Der Ort, an dem sich alle treffen: ein kahler Pausenhof mit einer kniehohen Schulhofmauer, Sinnbild für frei florierende Sitzordnungen jenseits des Klassenzimmers. Hier rückt man zusammen, bildet Gruppen, isoliert den Außenseiter und beobachtet sich misstrauisch, um jederzeit neue Ordnungen aufzustellen. Manchmal hilft auch ein Zwinkern ins Publikum, um sich den letztmöglichen Verbündeten zu suchen. Süchtig nach Zuordnungen sind sie alle, Ada wie der Neue in der Klasse, Alev, der plötzlich am Rande steht.

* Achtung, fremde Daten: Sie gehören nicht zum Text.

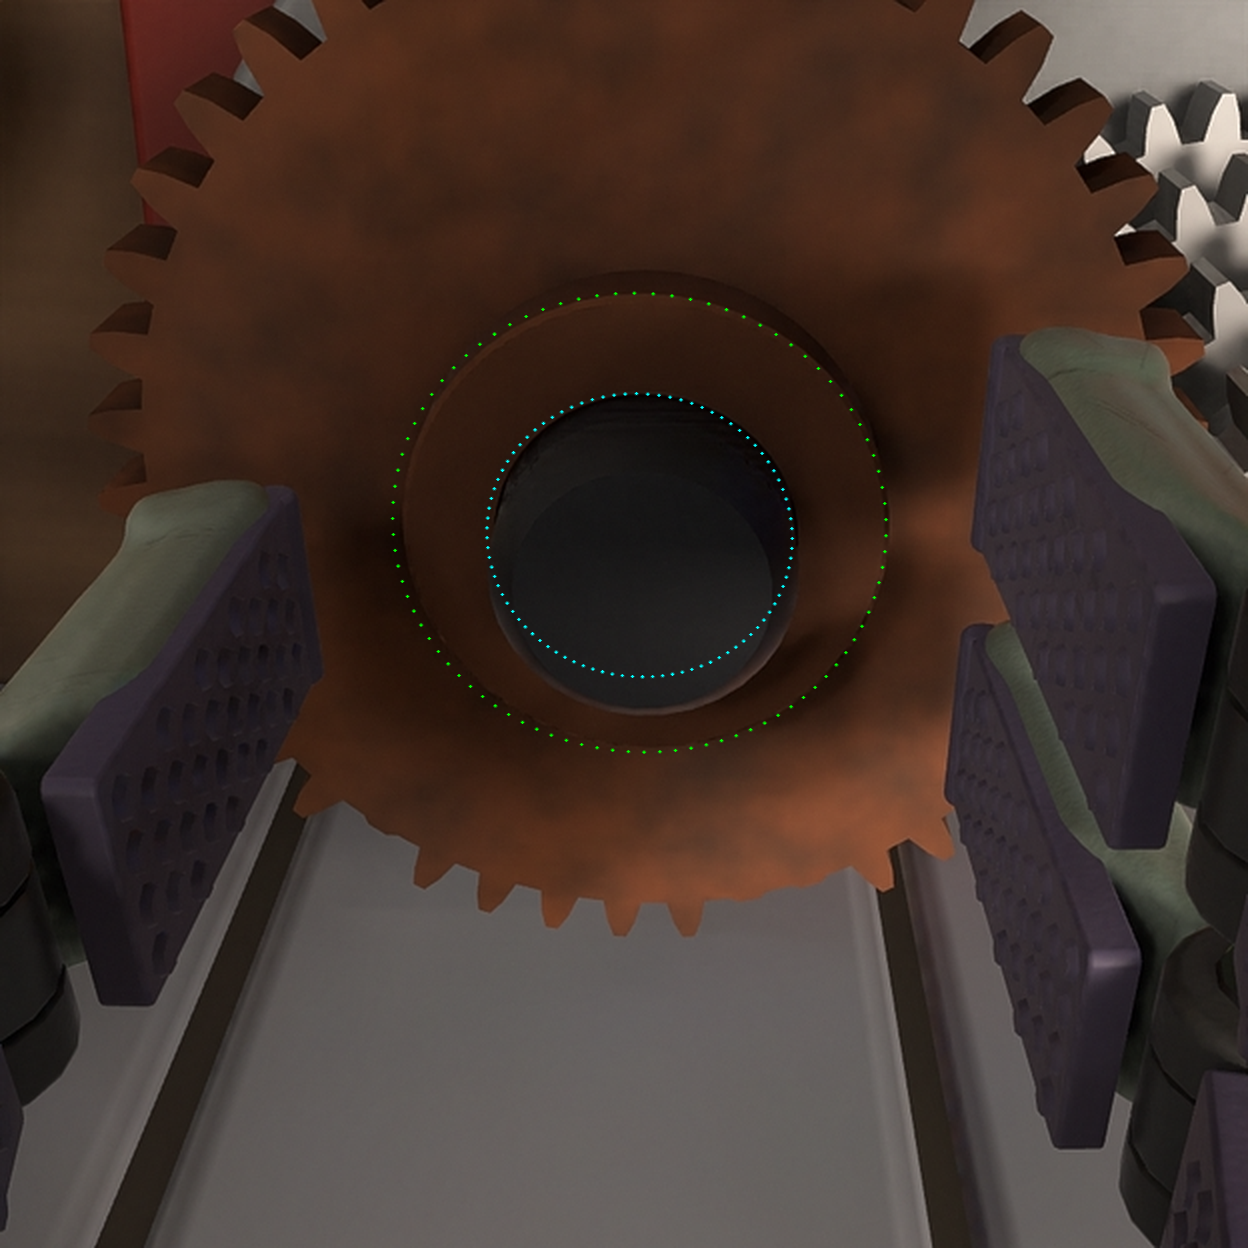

Beherrscht und stets aalglatt lächelnd, ein demagogischer Ränkeschmied, der ungerührt zeigt, dass er sein Spiel so lange spielt, wie sich neue Gegner finden.

Den ersten Teil inszeniert Roger Vontobel ohne drastische Mittel. Sammelt Anspannung in der Psychochoreografie auf dem Pausenhof. Doch der Nervenkitzel verpufft trotz aller Mühe zur Unverstelltheit der Konstellation. Der Regisseur findet in der von Bernhard Studlar dramatisierten Fassung des 600-Seiten-Romans so viele wiedererkennbare Motive jugendlichen Überdrusses, dass man sich irgendwann in Bruckners ewiger „Krankheit der Jugend“ (von 1924) glaubt. Auf der einen Seite Lebensgier und alles verschlingende Langeweile, auf der anderen Seite die Suche nach romantischem Glück. Eine sentimental journey, unterlegt mit pupertärem Weltschmerz. Dazu spielt man Poppiges. Familienbilder in fast motion kontrastieren mit viel nackter Haut im zweiten Teil, die ohne falsche Rücksicht grell ausgeleuchtet ist. Doch wer beim Spieltrieb an die Authentizität der Körper glaubt, bleibt am Ende auf der Seite der Verlierer. Oder hätte verzwicktere Spielsituationen gebraucht.